Só recentemente, sobretudo a partir deste ano, passaram a ser aceitas teses que abrandaram a situação dos réus. Vários processos foram enviados para a primeira instância ou para a Justiça Eleitoral, prevalecendo o argumento, defendido por vários anos, de que a maior parte do dinheiro da corrupção não passava de Caixa 2, um crime eleitoral com punição mais branda. A prisão em segunda instância, cuja aprovação foi fundamental para impedir que os processos se eternizassem com os diversos graus de recursos, começa a ser contestada teoricamente pela mesma Corte que por diversas vezes a aprovou.

No julgamento que deverá acontecer ainda este ano, tudo leva a crer que a prisão em segunda instância será derrubada, com a mudança de voto do ministro Gilmar Mendes. O voto da ministra Rosa Weber, que é contrária à prisão em segunda instância, mas a vem acatando por representar a maioria do plenário até o momento, pode confirmá-la se entender que não é hora ainda de mudar a jurisprudência, que prevaleceu durante anos no STF. O presidente Dias Toffoli já propôs que a prisão possa ser decretada depois da condenação no Superior Tribunal de Justiça (STJ).

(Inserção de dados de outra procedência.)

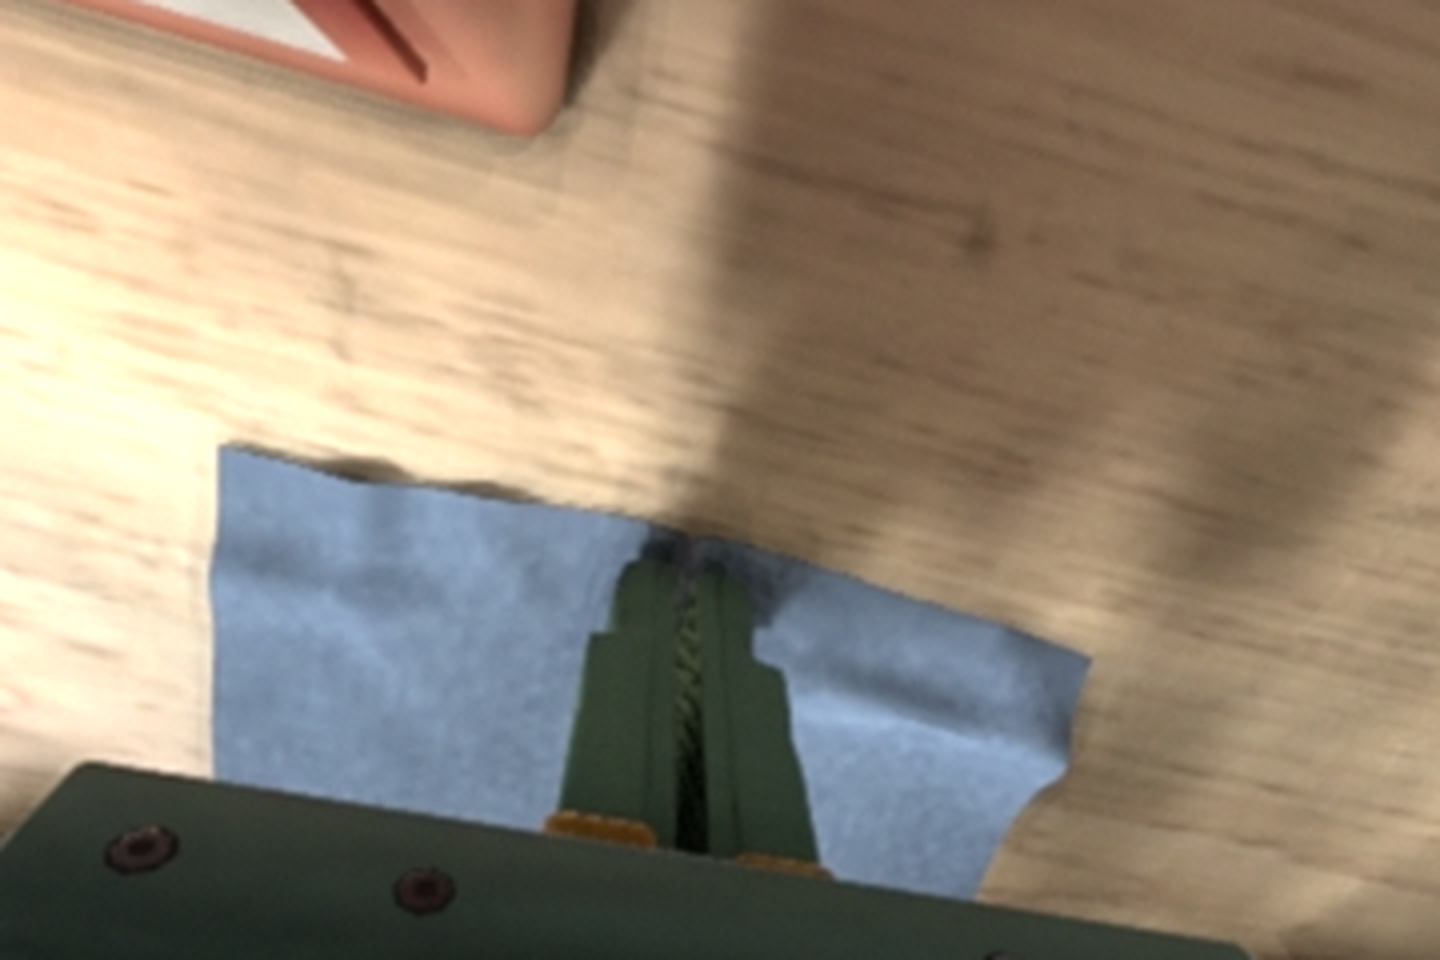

Coube a um experiente e criativo advogado criminalista, Alberto Toron, a maior vitória até agora, com a aceitação, pela Segunda Turma e ontem pelo plenário do Supremo, da tese de que os delatores transformam-se em “assistentes da acusação”, e, portanto, devem ser ouvidos antes do réu delatado, que fala por último no julgamento.  Como na legislação brasileira não há nenhuma determinação quanto a isto, pois a figura da delação premiada está em prática recentemente, sem que exista uma regulamentação para sua aplicação a não ser a própria lei que a criou, o advogado Toron tirou da cartola a tese que iguala os delatores à acusação.

Não é uma tese esdrúxula, pois vai ao encontro do conceito constitucional de ampla defesa do réu. Dias Toffoli deu o sexto voto pela anulação da condenação do ex-gerente da Petrobras Márcio Ferreira, que reclamou por apresentar alegações finais no mesmo prazo de seus delatores.  O ministro, no entanto, disse que, na próxima sessão, vai propor ao plenário uma forma de modular os efeitos da decisão, para definir se condenações passadas serão anuladas. Existem várias possibilidades na mesa. A Procuradoria-Geral da República defende que a regra só seja aplicada no futuro, o que evitaria anular condenações.

 O ministro Luis Roberto Barroso, que votou contra o habeas corpus, e se colocou contra a tese que acabou vencedora, aceitou a proposta do Ministério Público de que a ordem das alegações finais só valha a partir de agora, para evitar anulações generalizadas. É bastante improvável que essa tese prevaleça, pois, como alegou o ministro Alexandre de Moraes, não é possível acatar o habeas-corpus e dizer que ele não vale para o condenado cujo caso foi analisado. [se tratando do Supr3emo, em que cada caso é um filme de Alfred Hitchcock, tudo é possível - foi lá que surgiu o 'habeas corpus de ofício'.]

A ministra Cármen Lúcia, que na Segunda Turma já havia votado a favor da tese de que delatados devem apresentar alegações finais depois do delator, votou contra a anulação da condenação de Márcio Ferreira, pois, no caso concreto do ex-gerente da Petrobras, disse que não houve prejuízo à defesa, porque ela teve prazo complementar para rebater as acusações de seus delatores.  O mais provável é que o presidente do STF, Dias Toffoli, proponha que a regra só valha para os casos em que a defesa fez o pedido expresso de falar depois dos delatores ainda na primeira instância. A partir da decisão do STF, a ordem passa a ser essa.